Witten effect in a crystalline topological insulator

TL;DR

This paper explores the Witten effect in topological insulators, demonstrating fractional charge binding to monopoles and proposing an experimental setup to test this fundamental physics prediction.

Contribution

It provides the first numerical demonstration of the Witten effect in a topological insulator model and suggests a method to experimentally observe the phenomenon.

Findings

Fractional electric charge binds to magnetic monopoles in topological insulators.

Numerical evidence supports the existence of the Witten effect in these materials.

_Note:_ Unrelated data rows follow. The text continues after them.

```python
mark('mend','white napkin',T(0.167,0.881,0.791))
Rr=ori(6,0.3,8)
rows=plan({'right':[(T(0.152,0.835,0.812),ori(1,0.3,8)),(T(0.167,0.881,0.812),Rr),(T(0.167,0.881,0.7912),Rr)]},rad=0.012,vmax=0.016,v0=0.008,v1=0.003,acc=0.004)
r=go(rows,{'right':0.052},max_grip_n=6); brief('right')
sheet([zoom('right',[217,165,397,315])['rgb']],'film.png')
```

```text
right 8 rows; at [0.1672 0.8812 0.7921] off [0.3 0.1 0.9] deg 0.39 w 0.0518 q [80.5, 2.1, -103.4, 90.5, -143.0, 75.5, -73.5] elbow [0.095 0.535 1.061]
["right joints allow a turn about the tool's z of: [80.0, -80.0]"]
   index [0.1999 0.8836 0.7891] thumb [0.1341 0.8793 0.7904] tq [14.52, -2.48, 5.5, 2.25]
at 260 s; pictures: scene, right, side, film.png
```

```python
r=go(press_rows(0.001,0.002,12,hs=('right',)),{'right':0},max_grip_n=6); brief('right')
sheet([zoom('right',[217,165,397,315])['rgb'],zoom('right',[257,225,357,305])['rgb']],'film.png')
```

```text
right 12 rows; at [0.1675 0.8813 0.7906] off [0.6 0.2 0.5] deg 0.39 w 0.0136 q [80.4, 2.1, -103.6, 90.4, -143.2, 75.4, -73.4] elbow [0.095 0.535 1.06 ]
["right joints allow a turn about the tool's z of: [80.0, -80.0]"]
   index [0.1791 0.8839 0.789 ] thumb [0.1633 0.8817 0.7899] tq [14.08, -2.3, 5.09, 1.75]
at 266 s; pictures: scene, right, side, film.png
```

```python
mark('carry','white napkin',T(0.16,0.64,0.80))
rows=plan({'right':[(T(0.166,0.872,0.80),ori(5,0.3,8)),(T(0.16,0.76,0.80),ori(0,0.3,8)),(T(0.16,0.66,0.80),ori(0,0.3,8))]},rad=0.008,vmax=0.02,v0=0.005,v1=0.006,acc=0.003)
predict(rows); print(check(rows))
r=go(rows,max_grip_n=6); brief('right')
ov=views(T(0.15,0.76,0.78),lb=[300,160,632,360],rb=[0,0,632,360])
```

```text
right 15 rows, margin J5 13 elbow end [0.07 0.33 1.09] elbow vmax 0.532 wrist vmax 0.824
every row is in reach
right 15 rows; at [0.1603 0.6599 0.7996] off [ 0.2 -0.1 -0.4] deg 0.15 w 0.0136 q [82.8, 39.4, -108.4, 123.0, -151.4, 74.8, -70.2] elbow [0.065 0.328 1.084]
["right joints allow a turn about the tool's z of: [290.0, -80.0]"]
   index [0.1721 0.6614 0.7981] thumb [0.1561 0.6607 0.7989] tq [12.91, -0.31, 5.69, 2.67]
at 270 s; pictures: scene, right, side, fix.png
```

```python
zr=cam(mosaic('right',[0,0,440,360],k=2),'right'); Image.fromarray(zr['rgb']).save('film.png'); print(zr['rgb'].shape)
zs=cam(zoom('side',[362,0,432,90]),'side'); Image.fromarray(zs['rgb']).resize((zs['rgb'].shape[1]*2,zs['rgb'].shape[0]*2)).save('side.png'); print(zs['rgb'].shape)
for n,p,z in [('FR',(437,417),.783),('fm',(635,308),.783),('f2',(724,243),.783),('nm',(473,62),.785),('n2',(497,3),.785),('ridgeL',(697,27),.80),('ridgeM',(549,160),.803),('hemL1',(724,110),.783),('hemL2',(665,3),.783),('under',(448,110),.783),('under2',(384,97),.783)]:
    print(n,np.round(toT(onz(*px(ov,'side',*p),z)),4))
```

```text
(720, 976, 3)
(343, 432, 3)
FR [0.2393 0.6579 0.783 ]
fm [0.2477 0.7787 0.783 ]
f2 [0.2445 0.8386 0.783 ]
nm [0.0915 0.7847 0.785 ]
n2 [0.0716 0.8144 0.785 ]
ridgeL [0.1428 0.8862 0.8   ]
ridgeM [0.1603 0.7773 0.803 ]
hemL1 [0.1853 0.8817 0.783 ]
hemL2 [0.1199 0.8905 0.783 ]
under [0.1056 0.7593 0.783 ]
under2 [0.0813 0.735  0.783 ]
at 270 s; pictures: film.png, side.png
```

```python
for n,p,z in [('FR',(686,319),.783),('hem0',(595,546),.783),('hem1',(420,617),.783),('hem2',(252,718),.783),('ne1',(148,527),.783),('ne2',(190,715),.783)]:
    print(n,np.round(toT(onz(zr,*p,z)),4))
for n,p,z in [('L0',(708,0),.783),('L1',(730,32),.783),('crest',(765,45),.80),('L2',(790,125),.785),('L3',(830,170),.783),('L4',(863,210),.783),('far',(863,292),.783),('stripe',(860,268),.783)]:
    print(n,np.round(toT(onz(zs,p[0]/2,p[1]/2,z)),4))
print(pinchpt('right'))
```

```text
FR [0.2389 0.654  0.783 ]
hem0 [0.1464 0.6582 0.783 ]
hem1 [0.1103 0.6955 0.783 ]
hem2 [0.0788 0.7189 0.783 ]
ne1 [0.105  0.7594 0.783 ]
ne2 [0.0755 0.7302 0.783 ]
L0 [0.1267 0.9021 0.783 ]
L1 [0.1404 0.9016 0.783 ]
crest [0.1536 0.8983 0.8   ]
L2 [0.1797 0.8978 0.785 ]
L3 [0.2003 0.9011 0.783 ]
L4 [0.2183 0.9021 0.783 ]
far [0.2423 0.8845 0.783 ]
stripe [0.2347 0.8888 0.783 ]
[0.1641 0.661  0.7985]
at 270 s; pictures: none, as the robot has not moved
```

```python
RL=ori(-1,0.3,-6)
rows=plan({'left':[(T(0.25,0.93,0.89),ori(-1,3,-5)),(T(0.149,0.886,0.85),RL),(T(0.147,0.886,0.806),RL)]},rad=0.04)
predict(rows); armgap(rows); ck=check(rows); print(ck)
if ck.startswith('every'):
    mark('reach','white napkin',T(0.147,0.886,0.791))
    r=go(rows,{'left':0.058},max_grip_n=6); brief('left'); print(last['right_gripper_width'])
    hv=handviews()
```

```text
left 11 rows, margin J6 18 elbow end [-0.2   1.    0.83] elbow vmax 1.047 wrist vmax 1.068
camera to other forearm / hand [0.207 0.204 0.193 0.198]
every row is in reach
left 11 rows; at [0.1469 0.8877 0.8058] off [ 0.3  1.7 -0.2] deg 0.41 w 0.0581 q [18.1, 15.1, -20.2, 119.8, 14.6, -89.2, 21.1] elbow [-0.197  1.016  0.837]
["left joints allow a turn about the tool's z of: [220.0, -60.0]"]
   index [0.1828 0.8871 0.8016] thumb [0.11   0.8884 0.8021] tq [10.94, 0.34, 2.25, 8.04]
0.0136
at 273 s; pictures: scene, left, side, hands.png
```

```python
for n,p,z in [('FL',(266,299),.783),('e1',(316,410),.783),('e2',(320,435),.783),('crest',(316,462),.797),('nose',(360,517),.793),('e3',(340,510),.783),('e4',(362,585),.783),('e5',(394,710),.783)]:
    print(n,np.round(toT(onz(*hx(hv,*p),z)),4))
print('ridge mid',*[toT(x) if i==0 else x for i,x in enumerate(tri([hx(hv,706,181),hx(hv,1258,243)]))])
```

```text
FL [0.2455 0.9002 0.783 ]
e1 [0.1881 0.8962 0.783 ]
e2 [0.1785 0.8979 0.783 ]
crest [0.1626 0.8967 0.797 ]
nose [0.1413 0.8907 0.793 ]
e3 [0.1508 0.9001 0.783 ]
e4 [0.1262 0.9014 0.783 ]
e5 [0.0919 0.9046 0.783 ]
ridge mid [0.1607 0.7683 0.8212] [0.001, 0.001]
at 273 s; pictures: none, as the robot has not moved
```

Proposed experimental scheme to generate artificial monopoles for testing the effect.

Abstract

It has been noted a long time ago that a term of the form theta (e^2/2\pi h) B dot E may be added to the standard Maxwell Lagrangian without modifying the familiar laws of electricity and magnetism. theta is known to particle physicists as the 'axion' field and whether or not it has a nonzero expectation value in vacuum remains a fundamental open question of the Standard Model. A key manifestation of the axion term is the Witten effect: a unit magnetic monopole placed inside a medium with non-zero theta is predicted to bind a (generally fractional) electric charge -e(theta/2 pi+n) with n integer. Here we conduct a first test of the Witten effect, based on the recently established fact that the axion term with theta=pi emerges naturally in the description of the electromagnetic response of a new class of crystalline solids called topological insulators - materials distinguished by strong spin-orbit coupling and non-trivial band structure. Using a simple physical model for a topological insulator, we demonstrate the existence of a fractional charge bound to a monopole by an explicit numerical calculation. We also propose a scheme for generating an 'artificial' magnetic monopole in a topological insulator film, that may be used to facilitate the first experimental test of Witten's prediction.